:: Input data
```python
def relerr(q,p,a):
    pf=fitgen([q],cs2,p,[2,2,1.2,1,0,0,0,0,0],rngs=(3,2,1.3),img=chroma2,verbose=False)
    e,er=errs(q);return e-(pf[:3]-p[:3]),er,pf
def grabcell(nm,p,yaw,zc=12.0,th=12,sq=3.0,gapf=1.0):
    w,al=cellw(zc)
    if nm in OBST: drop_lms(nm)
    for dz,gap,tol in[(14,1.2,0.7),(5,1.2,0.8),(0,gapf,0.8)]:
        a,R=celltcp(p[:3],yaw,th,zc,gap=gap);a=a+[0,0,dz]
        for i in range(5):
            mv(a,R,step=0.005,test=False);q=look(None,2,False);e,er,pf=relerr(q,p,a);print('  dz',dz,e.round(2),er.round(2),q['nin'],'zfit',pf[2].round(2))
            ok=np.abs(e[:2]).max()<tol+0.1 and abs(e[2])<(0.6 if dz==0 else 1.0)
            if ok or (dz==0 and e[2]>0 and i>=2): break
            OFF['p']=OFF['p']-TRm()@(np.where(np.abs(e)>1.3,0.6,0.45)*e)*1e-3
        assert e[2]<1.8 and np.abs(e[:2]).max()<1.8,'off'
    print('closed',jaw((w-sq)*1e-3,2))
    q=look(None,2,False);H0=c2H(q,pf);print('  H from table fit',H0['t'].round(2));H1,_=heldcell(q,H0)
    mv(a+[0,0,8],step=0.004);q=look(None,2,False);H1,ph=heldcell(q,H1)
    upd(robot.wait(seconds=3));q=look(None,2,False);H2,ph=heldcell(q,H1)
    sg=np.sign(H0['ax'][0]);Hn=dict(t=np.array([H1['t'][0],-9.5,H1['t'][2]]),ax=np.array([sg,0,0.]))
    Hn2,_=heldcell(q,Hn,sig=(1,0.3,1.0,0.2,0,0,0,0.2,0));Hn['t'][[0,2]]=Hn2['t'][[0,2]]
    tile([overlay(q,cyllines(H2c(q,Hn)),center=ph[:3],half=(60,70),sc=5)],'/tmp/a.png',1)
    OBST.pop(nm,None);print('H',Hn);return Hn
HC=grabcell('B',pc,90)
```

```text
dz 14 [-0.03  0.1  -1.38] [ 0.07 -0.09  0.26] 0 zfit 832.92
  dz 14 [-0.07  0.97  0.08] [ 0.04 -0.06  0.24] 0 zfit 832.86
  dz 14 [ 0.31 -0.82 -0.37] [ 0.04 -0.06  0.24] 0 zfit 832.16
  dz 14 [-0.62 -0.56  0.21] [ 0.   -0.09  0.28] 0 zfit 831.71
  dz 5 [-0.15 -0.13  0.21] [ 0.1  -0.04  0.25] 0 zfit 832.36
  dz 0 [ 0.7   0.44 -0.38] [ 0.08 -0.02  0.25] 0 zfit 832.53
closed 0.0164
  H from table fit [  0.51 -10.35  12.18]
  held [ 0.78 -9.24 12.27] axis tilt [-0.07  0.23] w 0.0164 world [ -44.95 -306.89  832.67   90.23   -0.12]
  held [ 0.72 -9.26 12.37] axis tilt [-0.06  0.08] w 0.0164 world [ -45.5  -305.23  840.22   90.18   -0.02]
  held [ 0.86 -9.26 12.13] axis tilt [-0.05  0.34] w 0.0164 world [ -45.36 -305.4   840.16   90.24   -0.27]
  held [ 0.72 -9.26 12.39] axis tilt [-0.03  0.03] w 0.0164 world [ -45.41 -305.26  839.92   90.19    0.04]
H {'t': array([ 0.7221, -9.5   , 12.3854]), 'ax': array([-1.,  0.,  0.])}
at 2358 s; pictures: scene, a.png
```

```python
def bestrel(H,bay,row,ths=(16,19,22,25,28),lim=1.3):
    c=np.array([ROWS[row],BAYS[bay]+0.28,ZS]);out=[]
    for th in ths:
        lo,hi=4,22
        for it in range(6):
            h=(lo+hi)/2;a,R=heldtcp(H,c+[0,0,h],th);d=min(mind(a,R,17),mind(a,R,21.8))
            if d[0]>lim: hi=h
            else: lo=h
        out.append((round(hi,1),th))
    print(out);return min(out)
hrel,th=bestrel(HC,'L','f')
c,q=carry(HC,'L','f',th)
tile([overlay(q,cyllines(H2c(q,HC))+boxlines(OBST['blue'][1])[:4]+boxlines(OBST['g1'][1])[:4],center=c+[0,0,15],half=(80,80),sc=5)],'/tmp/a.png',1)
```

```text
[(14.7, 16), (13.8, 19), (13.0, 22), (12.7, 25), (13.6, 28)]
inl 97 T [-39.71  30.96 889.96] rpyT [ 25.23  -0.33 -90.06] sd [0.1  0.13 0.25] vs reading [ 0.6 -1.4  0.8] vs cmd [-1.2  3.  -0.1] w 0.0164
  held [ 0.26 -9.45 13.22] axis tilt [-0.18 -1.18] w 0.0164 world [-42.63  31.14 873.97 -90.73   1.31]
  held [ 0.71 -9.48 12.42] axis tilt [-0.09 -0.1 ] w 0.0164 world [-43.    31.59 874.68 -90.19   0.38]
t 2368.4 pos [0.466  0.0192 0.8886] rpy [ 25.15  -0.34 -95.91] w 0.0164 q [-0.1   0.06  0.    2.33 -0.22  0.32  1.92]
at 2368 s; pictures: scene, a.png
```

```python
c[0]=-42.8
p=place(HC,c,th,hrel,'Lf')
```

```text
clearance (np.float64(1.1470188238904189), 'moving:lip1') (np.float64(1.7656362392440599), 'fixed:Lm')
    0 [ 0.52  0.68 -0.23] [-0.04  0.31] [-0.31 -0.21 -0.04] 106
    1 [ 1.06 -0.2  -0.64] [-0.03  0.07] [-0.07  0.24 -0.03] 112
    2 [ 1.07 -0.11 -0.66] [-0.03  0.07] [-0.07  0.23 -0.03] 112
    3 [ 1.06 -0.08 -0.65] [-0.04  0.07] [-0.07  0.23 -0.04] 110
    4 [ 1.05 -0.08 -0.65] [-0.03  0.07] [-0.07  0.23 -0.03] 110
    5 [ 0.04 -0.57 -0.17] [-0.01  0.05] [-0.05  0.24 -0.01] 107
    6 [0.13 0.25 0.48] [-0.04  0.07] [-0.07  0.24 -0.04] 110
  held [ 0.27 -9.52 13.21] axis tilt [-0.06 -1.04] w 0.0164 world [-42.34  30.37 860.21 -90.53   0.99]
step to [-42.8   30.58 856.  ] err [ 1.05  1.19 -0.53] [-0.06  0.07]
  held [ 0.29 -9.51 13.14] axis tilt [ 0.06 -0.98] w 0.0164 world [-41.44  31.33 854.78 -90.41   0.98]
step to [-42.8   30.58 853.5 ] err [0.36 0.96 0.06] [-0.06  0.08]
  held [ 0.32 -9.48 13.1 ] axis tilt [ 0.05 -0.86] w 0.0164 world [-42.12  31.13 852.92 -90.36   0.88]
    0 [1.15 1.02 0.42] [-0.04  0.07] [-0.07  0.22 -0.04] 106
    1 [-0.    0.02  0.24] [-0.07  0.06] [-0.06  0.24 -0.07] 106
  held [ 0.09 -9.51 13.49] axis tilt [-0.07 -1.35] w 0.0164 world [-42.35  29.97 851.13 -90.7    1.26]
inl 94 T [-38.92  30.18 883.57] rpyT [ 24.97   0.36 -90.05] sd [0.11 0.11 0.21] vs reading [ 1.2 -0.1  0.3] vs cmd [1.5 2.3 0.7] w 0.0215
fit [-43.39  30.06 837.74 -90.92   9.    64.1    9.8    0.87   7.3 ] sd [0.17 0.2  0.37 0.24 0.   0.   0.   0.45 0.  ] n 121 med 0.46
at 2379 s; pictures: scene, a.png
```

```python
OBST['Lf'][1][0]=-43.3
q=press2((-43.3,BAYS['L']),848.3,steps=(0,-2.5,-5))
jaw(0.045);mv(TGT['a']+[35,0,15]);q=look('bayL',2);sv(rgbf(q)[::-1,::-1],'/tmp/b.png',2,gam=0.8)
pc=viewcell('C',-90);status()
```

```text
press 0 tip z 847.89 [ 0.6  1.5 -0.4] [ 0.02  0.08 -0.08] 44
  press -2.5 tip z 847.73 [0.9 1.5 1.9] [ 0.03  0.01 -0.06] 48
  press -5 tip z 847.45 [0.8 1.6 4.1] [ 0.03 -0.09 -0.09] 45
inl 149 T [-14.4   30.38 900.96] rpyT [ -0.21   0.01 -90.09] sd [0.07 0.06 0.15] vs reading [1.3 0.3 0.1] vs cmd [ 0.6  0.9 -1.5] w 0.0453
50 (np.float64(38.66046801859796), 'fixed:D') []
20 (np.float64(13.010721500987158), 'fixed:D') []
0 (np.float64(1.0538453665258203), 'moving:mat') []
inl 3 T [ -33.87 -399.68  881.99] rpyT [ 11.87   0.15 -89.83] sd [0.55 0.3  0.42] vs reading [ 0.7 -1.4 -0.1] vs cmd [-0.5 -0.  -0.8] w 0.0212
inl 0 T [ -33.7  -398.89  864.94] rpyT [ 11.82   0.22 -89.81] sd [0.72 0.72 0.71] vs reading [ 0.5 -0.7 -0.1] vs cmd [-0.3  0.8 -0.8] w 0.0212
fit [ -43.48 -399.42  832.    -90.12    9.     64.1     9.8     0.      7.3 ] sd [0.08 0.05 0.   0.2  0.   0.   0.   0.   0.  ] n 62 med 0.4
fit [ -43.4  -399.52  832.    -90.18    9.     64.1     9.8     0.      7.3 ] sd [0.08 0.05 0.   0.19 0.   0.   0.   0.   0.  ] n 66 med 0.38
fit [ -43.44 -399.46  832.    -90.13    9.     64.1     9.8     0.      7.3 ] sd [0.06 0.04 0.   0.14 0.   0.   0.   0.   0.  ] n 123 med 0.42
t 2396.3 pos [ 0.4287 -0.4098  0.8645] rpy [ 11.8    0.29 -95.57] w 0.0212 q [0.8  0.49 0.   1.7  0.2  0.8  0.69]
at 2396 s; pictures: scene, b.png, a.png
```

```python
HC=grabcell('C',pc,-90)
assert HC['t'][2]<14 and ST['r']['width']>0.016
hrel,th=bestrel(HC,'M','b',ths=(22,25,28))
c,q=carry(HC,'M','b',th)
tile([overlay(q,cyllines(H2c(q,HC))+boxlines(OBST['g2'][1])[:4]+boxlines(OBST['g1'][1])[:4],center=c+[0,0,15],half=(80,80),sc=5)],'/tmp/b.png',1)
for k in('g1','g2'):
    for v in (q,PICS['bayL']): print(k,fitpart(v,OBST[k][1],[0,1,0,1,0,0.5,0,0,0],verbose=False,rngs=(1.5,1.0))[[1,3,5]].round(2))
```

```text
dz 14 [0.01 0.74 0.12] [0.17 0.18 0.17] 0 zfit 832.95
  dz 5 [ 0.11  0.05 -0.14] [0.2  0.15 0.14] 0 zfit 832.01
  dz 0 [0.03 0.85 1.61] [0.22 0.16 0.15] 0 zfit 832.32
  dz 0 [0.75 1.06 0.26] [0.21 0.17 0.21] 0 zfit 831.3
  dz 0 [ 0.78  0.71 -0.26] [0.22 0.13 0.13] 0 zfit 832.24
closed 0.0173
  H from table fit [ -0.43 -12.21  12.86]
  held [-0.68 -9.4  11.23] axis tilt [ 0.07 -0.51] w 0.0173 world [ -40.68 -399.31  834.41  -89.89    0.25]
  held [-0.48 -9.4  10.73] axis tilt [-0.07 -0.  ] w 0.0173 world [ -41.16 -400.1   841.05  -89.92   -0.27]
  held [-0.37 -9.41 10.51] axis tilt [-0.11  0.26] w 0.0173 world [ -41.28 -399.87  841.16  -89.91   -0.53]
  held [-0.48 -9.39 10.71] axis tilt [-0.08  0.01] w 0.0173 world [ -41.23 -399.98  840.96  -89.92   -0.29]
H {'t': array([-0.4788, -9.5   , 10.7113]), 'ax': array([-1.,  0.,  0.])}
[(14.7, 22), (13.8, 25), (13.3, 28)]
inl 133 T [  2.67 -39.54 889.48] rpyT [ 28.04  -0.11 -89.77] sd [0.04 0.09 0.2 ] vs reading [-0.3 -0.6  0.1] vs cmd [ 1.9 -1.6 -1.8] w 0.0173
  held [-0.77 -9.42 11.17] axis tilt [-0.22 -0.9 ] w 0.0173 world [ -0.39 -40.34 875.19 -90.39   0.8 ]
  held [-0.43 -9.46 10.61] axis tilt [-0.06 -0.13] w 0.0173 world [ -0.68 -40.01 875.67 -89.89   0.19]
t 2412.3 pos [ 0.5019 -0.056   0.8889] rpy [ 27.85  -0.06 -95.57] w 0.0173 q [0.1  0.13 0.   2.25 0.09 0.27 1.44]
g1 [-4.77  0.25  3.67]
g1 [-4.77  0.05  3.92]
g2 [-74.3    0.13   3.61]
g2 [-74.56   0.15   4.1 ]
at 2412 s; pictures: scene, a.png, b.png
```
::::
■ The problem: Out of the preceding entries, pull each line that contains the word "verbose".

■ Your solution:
    pf=fitgen([q],cs2,p,[2,2,1.2,1,0,0,0,0,0],rngs=(3,2,1.3),img=chroma2,verbose=False)
    for v in (q,PICS['bayL']): print(k,fitpart(v,OBST[k][1],[0,1,0,1,0,0.5,0,0,0],verbose=False,rngs=(1.5,1.0))[[1,3,5]].round(2))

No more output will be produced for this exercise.